Gümürdülü, "Eğer reflü tedavi edilmezse ciddi komplikasyonlarla seyredebilir. Örneğin yemek borusunda darlık, kanama ve mukozada prekanseröz (kanser öncesi ) birtakım değişikliklere (barrett özefagusu) neden olabilir. Zamanla yemek borusunun alt kısmını döşeyen dokuda hücresel değişim başlayabilir ve bu durum kansere zemin hazırlar. Tedavisiz kalan hastalarda kanser riski sürekli devam eder’’ dedi.
Reflü Hastalarında Kanser Riski!
Yüksel Gümürdülü, her reflü hastasının "Reflü kanser yapar mı"’ endişesi yaşadığını belirterek, şunları söyledi:
"Reflünün halk arasındaki en korkulan komplikasyonu kanser gelişimidir. Bu endişesinin cevabı uzman kontrolünden geçiyor. 'Barret özofagus' denilen hücresel bir dönüşüm buna zemin hazırlamaktadır. Barrett özofagus’un sıklığı reflülü hastalarda %3-20 arasında değişmektedir. Barrettözofagus’lu hastalardan yıllık kanser gelişme sıklığı ise %0,5 dolayındadır. Dolayısıyla reflü kanser yapar diyemeyiz. Ancak kontrollerin aksatılmaması gerekir."
‘’Yaşam tarzınızı değiştirin’’
Prof. Dr. Yüksel Gümürdülü, "Birçok insan, yaşam tarzında değişiklik yaparak veya ilaçlarla reflüyü kontrol altında tutabilirken, bazı hastalarda ise cerrahi girişim gerekmektedir’" dedi.

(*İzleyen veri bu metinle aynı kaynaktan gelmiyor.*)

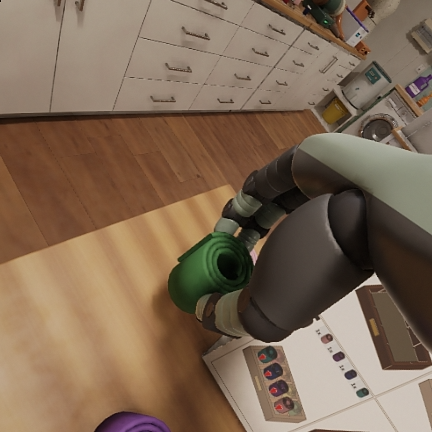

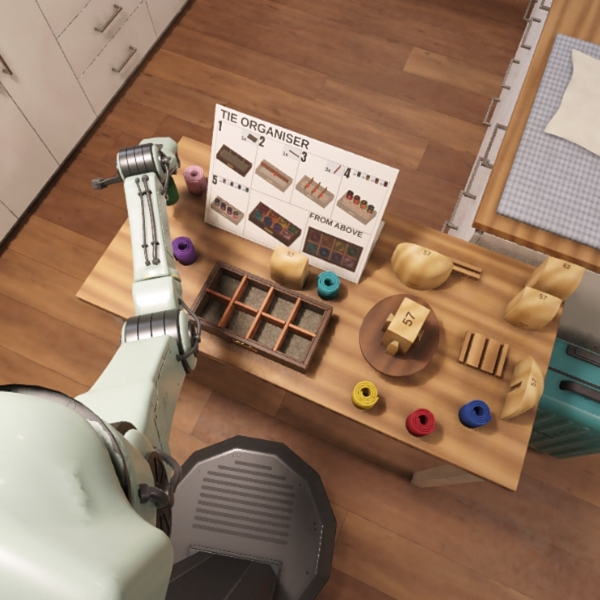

Gümürdülü, tedavinin öncelikle mide asidini baskıyalan ilaçlarla ve yaşam tarzında değişiklikler yaparak başladığını belirtirken sigaranın reflü için oldukça önemli olduğunu belirtti. Gümürdülü, reflü hastalarına altın değerinde öneriler sunarak şunları ifade etti: "Fazla kilo, karın içi basıncı arttırır.Bu yüzden hasta fazla kilolarından kurtulmalı, sigarayı bırakmalı, dar elbiseler giymemeli, yağlı yemeklerden veya kızartmalardan, domates salçasından, alkolden, çikolatadan, naneden, soğan ve sarımsaktan, kahveden uzak durmalıdır.’’
Yemekten en az 3 saat sonra uyuyun!
Her insanın farklı duyarlılıklara sahip olduğunu söyleyen Gümürdülü, hastaların küçük lokmalarla beslenmesi ve yemekten hemen sonra uyumaması gerektiğinin altını çizdi.
Gümürdülü açıklamalarına şu ifadeleri ekledi:
"Uzanmak veya uyumak için yemeğin üzerinden en az 3 saat geçmelidir. Uyurken belden üst kısmın daha yukarda olması yerçekimi ile reflünün oluşmasını engelleyebilir. Özellikle gece reflüsü olanlar buna dikkat etmelidir."
Reflünün Tedavisi
Sigara içen reflü hastası sigarayı bırakmazsa tam tedavi oldukça zordur. sigarayı bırakmanın en az ilaç kadar etkili olduğunu belirtti.
İç hastalıkları, Gastroentereloji ve Hepatoloji Uzmanı Prof. Dr. Yüksel Gümürdülü, ilaç kullanımının işe yaramadığı durumlarda, yıllarca sürebilen oldukça etkili ilaç tedavisinin olduğunu ancak ilaç kullanmayı tercih etmeyen hastalarda ve reflüyle birlikte ilerlemiş mide fıtığı bulunanlarda cerrahi tedaviye başvurulması gerektiğini belirtti.